Как однажды чудом избежал смерти художник Володя Витковский, рассказал он мне случайно в разговоре об Израиле и моей жизни здесь.
- А я вас чуть не разбомбил однажды,- повестнул он так легко, как будто речь пошла о чём-нибудь приятном и сюрпризном. - А точней - ракетой чуть вас не накрыл. Уж я б не промахнулся, будь уверен.
Службу свою в армии советской проходил Володя на подводной лодке. Осенью семьдесят третьего подлодку эту послали в дальнее секретное плаванье, и, все проливы и контроли хитроумно миновав, она легло на дно вблизи Израиля. Где по приказу всплыть должна была и начисто ракетами покончить с раздражавшей всех страной. Забавно было мне в его рассказе (но не больше, чем забавно, как-то я уже привык), что капитан подлодки был евреем. А спустя неделю ожидания случилась неполадка с кислородом, и раздался во всех отсеках приказ немедленно задраить отверстия, через которые к ним подавался воздух. И обходиться тем, что был, пока не будет нового приказа. Вскоре они стали задыхаться. Но открыть подачу воздуха никто не смел, они были на военном положении.
- И вот уже плывёт моё сознание,- жизнерадостно рассказывал Володя,- и разные видения из мирной жизни мне туманят голову.
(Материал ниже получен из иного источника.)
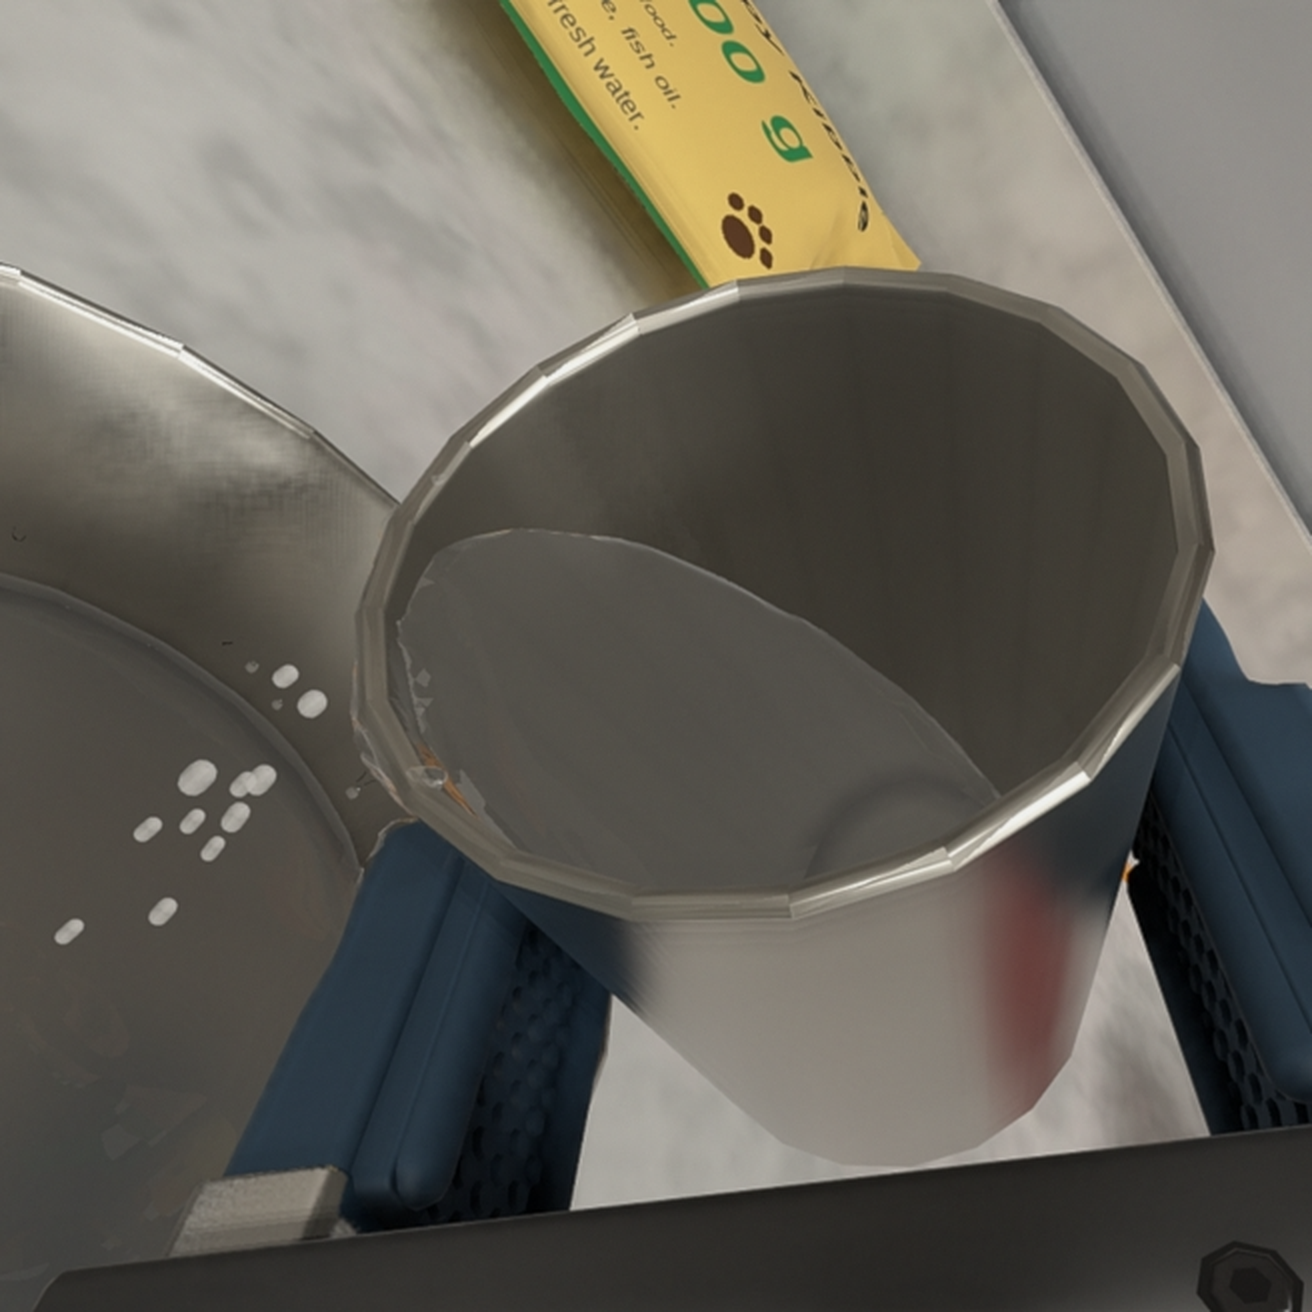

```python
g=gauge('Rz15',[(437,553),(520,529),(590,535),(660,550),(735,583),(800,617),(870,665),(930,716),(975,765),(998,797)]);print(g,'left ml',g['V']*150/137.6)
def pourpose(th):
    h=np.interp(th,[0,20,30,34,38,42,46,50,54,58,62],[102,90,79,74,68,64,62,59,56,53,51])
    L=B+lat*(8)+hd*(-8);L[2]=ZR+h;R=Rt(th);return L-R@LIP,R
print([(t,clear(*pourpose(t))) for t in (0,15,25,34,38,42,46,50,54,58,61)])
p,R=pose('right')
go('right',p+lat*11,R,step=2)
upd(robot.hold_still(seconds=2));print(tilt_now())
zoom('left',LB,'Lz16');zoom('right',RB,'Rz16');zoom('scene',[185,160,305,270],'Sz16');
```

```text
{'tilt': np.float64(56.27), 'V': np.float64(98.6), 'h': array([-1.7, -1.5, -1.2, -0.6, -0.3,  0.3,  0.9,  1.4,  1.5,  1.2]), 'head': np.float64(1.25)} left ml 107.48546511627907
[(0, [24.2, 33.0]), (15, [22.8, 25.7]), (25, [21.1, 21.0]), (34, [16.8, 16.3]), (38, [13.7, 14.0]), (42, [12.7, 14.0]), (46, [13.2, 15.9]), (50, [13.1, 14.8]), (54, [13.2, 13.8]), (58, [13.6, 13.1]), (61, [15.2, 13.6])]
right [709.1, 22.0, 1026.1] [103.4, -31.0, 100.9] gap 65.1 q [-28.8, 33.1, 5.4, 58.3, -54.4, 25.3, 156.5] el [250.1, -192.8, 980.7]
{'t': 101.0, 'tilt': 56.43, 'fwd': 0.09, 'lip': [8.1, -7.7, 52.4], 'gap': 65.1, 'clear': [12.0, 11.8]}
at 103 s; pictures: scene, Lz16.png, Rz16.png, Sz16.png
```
Из них последнее, как я иду по Севастополю, а впереди меня - толстущая роскошная девка. В белом таком платье - из марли оно что ли, только прозрачное совсем, и вижу я, как колыхается передо мной её немыслимая белая жопа. Я за ней не меньше трёх кварталов шёл, даже забыл, куда я собирался. И я, хотя уже в удушье полном, но сквозь это марево подумал: неужели больше в жизни никогда не видеть мне такую красоту? Тут я встал и думаю: да ну их на хуй, пусть в стройбат сошлют, ведь не расстрел, а жить охота. И раздраил все заслонки. И пошёл ты понимаешь - чистый свежий воздух. После выяснилось, что эти суки нас заставили закрыться на случай, если воздуха станет не хватать на всех, пока там чинят кислородную подачу.
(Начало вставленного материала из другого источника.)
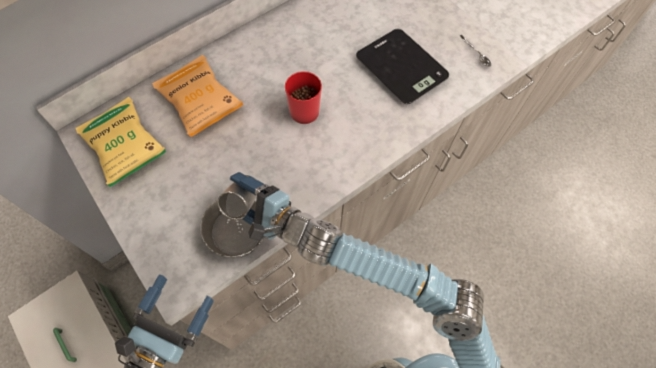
А вскоре и домой их завернули - не хватило, видно, смелости у кремлёвских миротворцев.
- Могли мы запросто и ни за что подохнуть, - говорил Володя, - если бы не жопа той красотки, дай ей Бог здоровья и что хочется.
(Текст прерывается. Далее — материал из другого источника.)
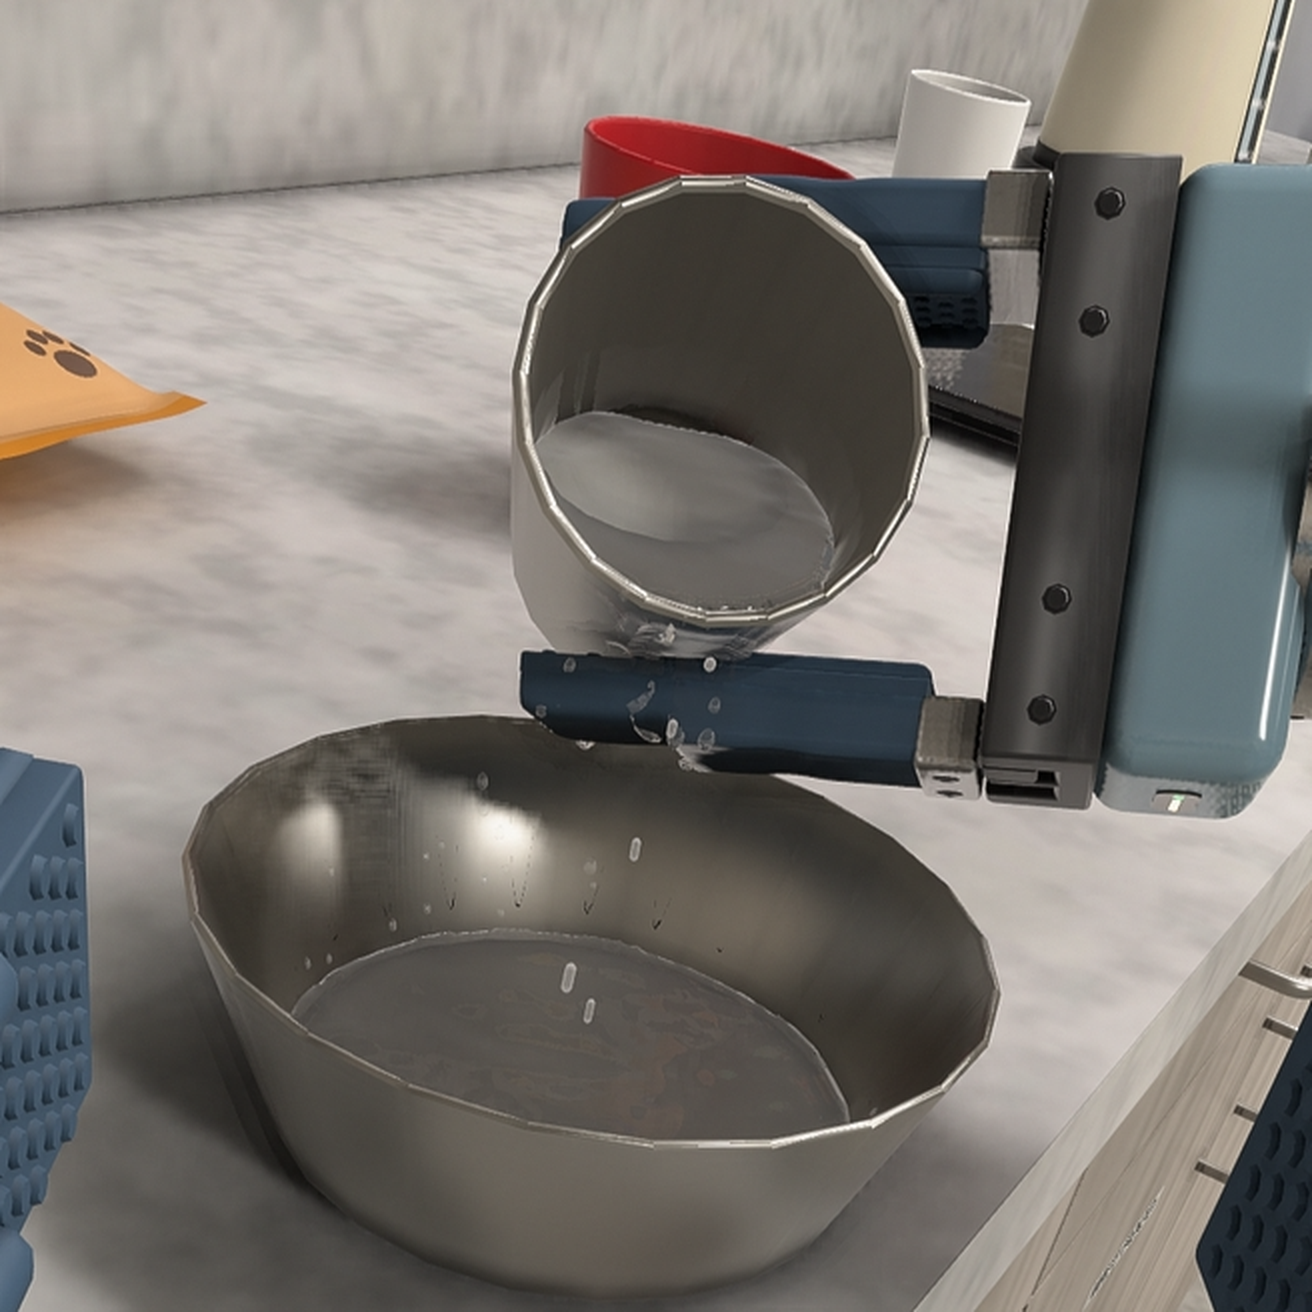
А передо мной тем временем своё видение всплывало, и читатели второй моей книги знать не знают, что им было интерес - но её читать благодаря обильным формам одной редакторши из издательства "Детская литература". Называлась эта книга - "Чудеса и трагедии чёрного ящика" - об изучении мозга и психиатрии современной. Я писал её с восторгом и старанием. На поле этой темы открывались мне отменные возможности сказать хотя бы походя и мельком о безумии устройства нашей жизни. После выхода книжки множество знакомых тихо и интимно спрашивали меня: а как тебе удалось сохранить вот это, и вот это? Очень просто удалось. Ведь миф о советской бдительной и всепонимающей цензуре - он был чистой ложью, резали всё сами авторы, а уж за ними подрезали редакторы. Внутренняя цензура была куда более зоркой и чувствительной к малейшему вольнодумию. Так вот набор моей книжки лёг на стол заведующей отделом (очень, кстати, симпатичная и мудрая была старушка, но тем более насквозь она читала каждый текст), и вышел от неё с тремя сотнями отметок - галочек в местах, которые мне следовало сгладить или полностью убрать. И был я вызван в кабинет её, чтоб это обсудить. Дискуссии мне ждать не приходилось: она просто тыкала пальцем, и я зачёркивал или предлагал смягчённый вариант. Она работала в издательстве уже десятки лет, её пугливые поправки были безошибочны и превращали мою книжку в стерильное повествование о научном прогрессе. А я писал совсем не для того. Унылое и вялое моё сопротивление творилось мной скорее из упрямства - книжка явно висела на волоске, а я был начинающий советский автор, и это было единственное издательство, которое печатало меня.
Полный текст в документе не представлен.